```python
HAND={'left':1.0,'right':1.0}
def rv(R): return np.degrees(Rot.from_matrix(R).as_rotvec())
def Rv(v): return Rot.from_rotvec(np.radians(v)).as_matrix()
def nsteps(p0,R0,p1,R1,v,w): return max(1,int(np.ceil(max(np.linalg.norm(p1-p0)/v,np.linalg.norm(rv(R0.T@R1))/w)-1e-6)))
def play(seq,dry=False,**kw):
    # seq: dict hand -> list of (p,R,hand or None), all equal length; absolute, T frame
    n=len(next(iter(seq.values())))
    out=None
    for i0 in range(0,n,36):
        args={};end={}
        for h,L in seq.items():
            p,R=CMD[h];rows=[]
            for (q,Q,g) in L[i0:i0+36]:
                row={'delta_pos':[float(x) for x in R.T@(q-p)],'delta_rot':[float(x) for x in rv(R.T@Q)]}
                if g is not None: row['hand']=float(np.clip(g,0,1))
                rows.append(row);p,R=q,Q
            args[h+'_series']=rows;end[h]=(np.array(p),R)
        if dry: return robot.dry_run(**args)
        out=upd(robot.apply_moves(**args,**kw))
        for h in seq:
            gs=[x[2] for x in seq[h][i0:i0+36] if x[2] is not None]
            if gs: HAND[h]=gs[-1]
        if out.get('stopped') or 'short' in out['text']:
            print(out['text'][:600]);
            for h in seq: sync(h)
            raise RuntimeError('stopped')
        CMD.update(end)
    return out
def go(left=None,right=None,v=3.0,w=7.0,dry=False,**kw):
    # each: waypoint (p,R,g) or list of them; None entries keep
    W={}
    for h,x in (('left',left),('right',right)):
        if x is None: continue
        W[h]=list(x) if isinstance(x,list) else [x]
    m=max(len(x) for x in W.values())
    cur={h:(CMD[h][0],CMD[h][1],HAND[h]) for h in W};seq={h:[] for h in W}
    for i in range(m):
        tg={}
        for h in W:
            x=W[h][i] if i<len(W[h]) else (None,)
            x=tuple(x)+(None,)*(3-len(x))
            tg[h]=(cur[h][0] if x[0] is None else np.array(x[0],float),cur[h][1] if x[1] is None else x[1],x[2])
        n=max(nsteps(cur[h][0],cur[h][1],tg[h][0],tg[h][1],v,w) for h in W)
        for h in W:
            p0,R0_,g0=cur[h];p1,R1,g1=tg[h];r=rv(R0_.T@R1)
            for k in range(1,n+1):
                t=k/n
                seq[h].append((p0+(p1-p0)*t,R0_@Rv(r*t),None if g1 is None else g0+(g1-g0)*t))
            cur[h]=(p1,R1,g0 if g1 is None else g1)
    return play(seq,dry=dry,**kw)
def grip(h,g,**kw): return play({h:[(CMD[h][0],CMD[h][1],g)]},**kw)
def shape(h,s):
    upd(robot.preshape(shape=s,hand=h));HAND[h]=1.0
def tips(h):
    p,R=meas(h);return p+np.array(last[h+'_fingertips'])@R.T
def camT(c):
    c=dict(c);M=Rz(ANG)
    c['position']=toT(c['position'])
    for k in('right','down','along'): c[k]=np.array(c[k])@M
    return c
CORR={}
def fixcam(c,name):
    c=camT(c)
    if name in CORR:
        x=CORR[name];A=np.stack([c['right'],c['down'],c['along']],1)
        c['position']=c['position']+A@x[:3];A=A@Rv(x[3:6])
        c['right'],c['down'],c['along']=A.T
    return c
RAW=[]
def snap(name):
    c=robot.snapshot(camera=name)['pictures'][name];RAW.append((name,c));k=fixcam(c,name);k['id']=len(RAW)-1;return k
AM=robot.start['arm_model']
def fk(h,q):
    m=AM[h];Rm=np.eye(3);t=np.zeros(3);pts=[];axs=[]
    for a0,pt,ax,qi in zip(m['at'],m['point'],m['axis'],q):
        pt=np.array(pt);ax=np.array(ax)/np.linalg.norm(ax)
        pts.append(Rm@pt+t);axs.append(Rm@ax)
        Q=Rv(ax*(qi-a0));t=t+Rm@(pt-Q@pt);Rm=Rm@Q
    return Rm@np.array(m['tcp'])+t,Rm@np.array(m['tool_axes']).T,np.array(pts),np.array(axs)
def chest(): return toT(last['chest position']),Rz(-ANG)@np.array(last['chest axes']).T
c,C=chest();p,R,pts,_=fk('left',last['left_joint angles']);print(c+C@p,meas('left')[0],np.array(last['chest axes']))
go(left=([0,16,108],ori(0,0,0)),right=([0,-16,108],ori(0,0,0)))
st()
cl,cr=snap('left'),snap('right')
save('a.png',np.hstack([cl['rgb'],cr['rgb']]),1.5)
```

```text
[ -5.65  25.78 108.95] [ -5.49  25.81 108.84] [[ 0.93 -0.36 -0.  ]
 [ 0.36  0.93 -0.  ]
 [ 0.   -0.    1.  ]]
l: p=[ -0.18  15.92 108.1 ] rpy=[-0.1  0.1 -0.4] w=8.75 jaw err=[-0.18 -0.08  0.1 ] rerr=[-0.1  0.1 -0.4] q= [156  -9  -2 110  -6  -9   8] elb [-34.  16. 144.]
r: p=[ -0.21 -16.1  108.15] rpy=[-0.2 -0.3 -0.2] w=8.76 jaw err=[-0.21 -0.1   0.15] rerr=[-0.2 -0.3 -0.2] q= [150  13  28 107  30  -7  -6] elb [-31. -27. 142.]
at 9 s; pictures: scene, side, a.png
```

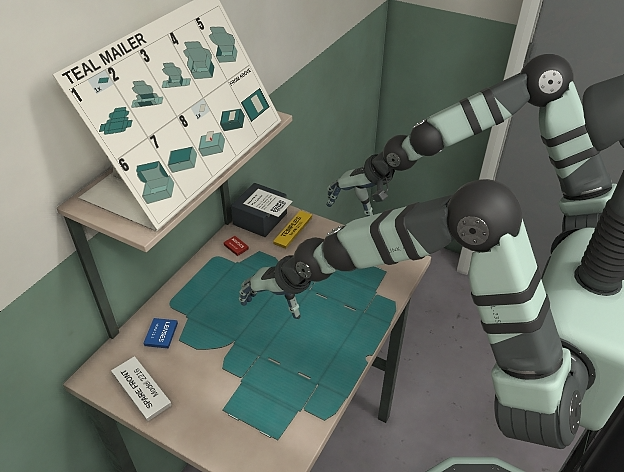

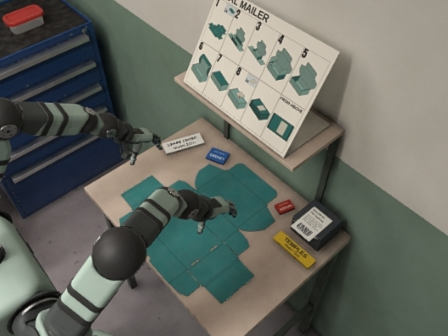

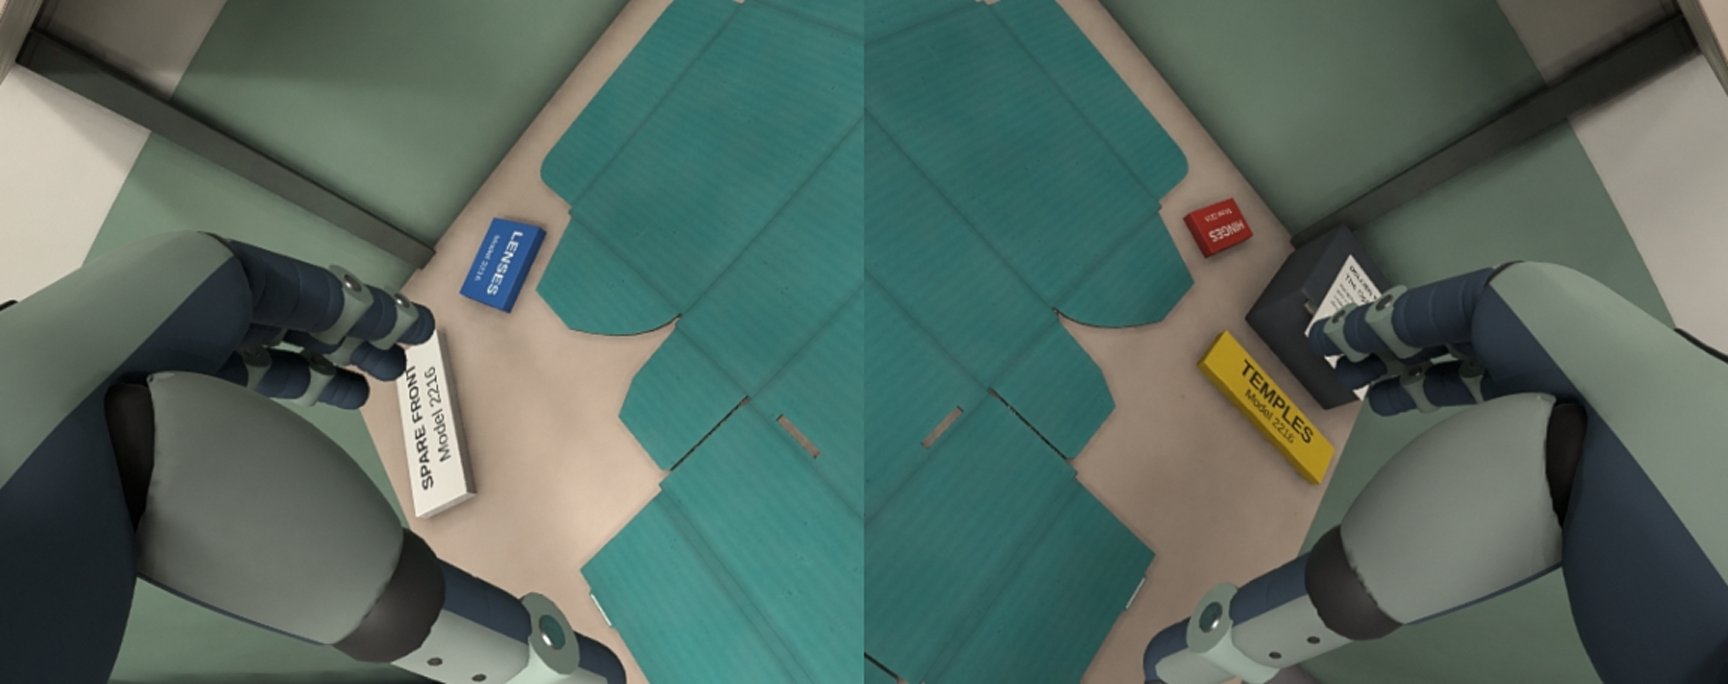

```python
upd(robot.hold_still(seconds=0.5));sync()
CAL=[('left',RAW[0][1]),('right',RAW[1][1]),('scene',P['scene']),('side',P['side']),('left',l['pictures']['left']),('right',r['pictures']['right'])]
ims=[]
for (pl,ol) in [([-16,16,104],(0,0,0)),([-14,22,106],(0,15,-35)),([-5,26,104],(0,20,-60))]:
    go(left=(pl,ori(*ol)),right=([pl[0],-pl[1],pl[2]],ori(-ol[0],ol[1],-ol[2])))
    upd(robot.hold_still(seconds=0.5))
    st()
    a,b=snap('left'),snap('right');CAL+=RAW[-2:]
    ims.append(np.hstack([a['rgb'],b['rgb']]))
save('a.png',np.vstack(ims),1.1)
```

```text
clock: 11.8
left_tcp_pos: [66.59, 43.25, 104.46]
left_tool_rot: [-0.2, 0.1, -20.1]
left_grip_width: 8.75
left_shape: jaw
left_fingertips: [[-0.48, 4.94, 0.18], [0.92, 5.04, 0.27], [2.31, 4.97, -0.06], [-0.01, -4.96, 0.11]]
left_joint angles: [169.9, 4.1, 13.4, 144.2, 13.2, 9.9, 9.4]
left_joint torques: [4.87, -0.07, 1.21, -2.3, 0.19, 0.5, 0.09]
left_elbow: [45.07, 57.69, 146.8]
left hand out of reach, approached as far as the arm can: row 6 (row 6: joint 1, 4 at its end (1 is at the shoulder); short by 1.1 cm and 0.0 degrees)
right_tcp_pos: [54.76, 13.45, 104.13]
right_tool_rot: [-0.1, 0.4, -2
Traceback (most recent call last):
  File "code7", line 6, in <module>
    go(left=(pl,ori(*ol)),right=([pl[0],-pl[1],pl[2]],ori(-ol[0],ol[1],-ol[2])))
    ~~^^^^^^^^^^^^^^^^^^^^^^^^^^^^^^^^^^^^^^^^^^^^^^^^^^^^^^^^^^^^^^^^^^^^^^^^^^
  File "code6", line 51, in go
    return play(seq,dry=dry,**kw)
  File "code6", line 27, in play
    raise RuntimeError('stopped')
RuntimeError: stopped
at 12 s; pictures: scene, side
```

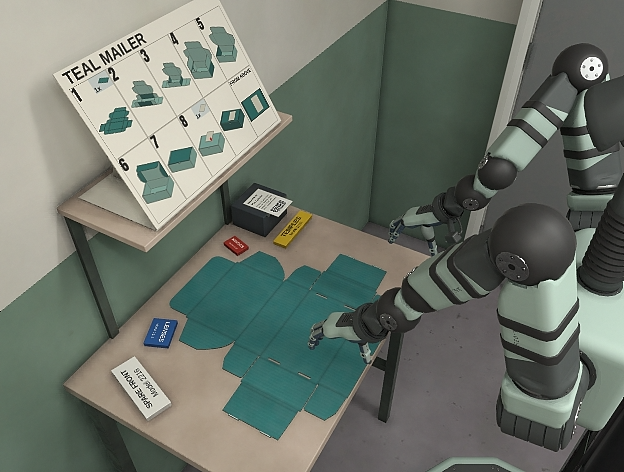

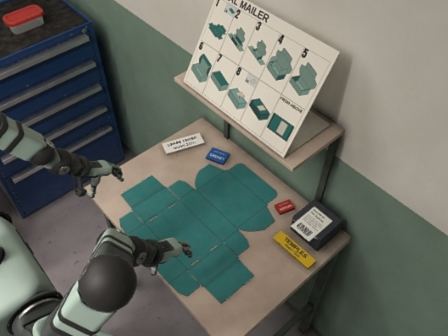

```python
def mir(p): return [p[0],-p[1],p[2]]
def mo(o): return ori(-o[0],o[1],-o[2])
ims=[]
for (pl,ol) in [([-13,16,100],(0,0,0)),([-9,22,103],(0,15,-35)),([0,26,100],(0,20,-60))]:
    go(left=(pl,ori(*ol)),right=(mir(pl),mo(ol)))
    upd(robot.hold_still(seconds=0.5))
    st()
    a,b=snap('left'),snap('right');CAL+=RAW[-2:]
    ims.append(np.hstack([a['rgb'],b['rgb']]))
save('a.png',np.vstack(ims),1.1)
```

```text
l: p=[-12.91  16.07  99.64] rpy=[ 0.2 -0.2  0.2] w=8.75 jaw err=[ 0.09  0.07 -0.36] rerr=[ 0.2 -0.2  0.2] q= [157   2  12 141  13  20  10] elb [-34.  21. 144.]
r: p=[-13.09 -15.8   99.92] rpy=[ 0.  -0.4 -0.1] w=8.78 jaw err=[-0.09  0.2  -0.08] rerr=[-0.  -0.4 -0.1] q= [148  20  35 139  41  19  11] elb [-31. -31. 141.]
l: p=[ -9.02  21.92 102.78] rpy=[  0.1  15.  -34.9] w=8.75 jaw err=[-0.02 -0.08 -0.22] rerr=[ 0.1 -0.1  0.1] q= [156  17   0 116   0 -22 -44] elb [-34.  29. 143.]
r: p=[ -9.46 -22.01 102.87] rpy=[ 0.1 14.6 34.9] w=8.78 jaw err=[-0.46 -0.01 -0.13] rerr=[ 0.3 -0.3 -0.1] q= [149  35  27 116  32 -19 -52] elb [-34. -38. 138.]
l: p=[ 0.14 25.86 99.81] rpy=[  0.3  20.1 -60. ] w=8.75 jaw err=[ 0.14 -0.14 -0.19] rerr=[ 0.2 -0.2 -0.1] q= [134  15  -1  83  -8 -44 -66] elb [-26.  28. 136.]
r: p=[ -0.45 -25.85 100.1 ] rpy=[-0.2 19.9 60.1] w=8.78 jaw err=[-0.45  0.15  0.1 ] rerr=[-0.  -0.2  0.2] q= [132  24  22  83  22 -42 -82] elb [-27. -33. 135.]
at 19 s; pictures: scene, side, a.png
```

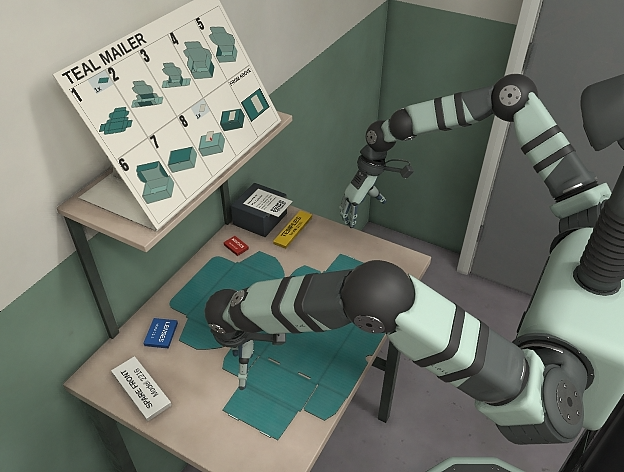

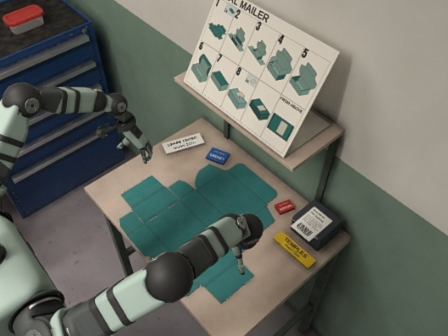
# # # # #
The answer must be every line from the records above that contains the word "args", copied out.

        args={};end={}
            args[h+'_series']=rows;end[h]=(np.array(p),R)
        if dry: return robot.dry_run(**args)
        out=upd(robot.apply_moves(**args,**kw))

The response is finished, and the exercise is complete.